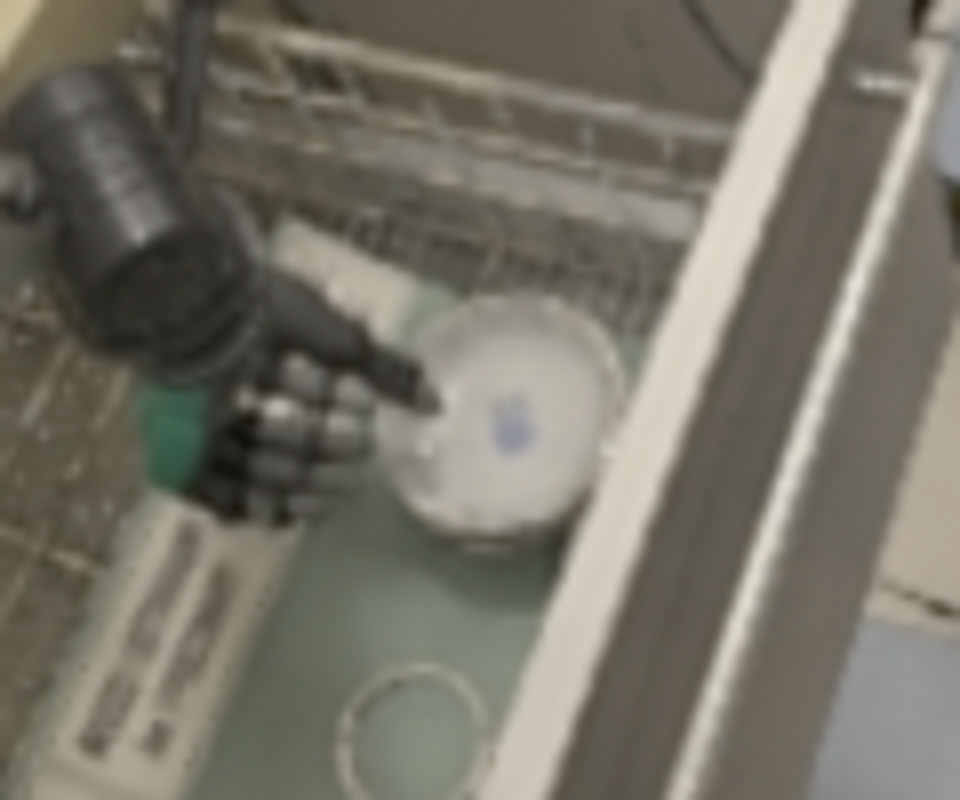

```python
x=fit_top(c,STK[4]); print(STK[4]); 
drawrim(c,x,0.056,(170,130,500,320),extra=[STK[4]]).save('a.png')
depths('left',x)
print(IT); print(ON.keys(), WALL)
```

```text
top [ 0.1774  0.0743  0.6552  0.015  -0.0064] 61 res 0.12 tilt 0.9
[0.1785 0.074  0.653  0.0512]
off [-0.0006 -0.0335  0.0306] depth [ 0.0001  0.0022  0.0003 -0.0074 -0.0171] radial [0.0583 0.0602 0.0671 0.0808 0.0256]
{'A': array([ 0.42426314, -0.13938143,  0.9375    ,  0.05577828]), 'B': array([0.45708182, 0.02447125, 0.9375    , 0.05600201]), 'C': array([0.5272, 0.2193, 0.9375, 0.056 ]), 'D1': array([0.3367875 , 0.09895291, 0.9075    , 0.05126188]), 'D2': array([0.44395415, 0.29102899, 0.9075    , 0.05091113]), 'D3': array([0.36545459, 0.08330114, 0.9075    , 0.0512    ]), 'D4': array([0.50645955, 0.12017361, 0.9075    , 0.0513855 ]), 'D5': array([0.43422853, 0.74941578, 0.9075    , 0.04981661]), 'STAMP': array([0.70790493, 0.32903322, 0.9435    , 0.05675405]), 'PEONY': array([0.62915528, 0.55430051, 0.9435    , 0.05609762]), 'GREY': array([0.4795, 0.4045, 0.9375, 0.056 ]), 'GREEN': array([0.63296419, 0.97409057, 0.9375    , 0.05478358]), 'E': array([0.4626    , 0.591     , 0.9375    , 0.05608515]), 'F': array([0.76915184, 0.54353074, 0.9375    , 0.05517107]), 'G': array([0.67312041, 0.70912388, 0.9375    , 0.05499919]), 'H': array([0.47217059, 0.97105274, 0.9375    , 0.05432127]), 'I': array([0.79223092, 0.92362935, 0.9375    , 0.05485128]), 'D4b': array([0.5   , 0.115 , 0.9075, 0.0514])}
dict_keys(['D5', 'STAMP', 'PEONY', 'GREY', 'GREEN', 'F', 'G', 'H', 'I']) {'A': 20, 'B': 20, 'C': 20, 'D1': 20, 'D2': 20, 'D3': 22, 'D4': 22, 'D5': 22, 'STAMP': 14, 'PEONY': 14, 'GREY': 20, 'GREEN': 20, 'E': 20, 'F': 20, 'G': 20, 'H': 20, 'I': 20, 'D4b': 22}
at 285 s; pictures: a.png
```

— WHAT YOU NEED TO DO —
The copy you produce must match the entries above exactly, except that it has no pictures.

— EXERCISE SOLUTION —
```python
x=fit_top(c,STK[4]); print(STK[4]); 
drawrim(c,x,0.056,(170,130,500,320),extra=[STK[4]]).save('a.png')
depths('left',x)
print(IT); print(ON.keys(), WALL)
```

```text
top [ 0.1774  0.0743  0.6552  0.015  -0.0064] 61 res 0.12 tilt 0.9
[0.1785 0.074  0.653  0.0512]
off [-0.0006 -0.0335  0.0306] depth [ 0.0001  0.0022  0.0003 -0.0074 -0.0171] radial [0.0583 0.0602 0.0671 0.0808 0.0256]
{'A': array([ 0.42426314, -0.13938143,  0.9375    ,  0.05577828]), 'B': array([0.45708182, 0.02447125, 0.9375    , 0.05600201]), 'C': array([0.5272, 0.2193, 0.9375, 0.056 ]), 'D1': array([0.3367875 , 0.09895291, 0.9075    , 0.05126188]), 'D2': array([0.44395415, 0.29102899, 0.9075    , 0.05091113]), 'D3': array([0.36545459, 0.08330114, 0.9075    , 0.0512    ]), 'D4': array([0.50645955, 0.12017361, 0.9075    , 0.0513855 ]), 'D5': array([0.43422853, 0.74941578, 0.9075    , 0.04981661]), 'STAMP': array([0.70790493, 0.32903322, 0.9435    , 0.05675405]), 'PEONY': array([0.62915528, 0.55430051, 0.9435    , 0.05609762]), 'GREY': array([0.4795, 0.4045, 0.9375, 0.056 ]), 'GREEN': array([0.63296419, 0.97409057, 0.9375    , 0.05478358]), 'E': array([0.4626    , 0.591     , 0.9375    , 0.05608515]), 'F': array([0.76915184, 0.54353074, 0.9375    , 0.05517107]), 'G': array([0.67312041, 0.70912388, 0.9375    , 0.05499919]), 'H': array([0.47217059, 0.97105274, 0.9375    , 0.05432127]), 'I': array([0.79223092, 0.92362935, 0.9375    , 0.05485128]), 'D4b': array([0.5   , 0.115 , 0.9075, 0.0514])}
dict_keys(['D5', 'STAMP', 'PEONY', 'GREY', 'GREEN', 'F', 'G', 'H', 'I']) {'A': 20, 'B': 20, 'C': 20, 'D1': 20, 'D2': 20, 'D3': 22, 'D4': 22, 'D5': 22, 'STAMP': 14, 'PEONY': 14, 'GREY': 20, 'GREEN': 20, 'E': 20, 'F': 20, 'G': 20, 'H': 20, 'I': 20, 'D4b': 22}
at 285 s; pictures: a.png
```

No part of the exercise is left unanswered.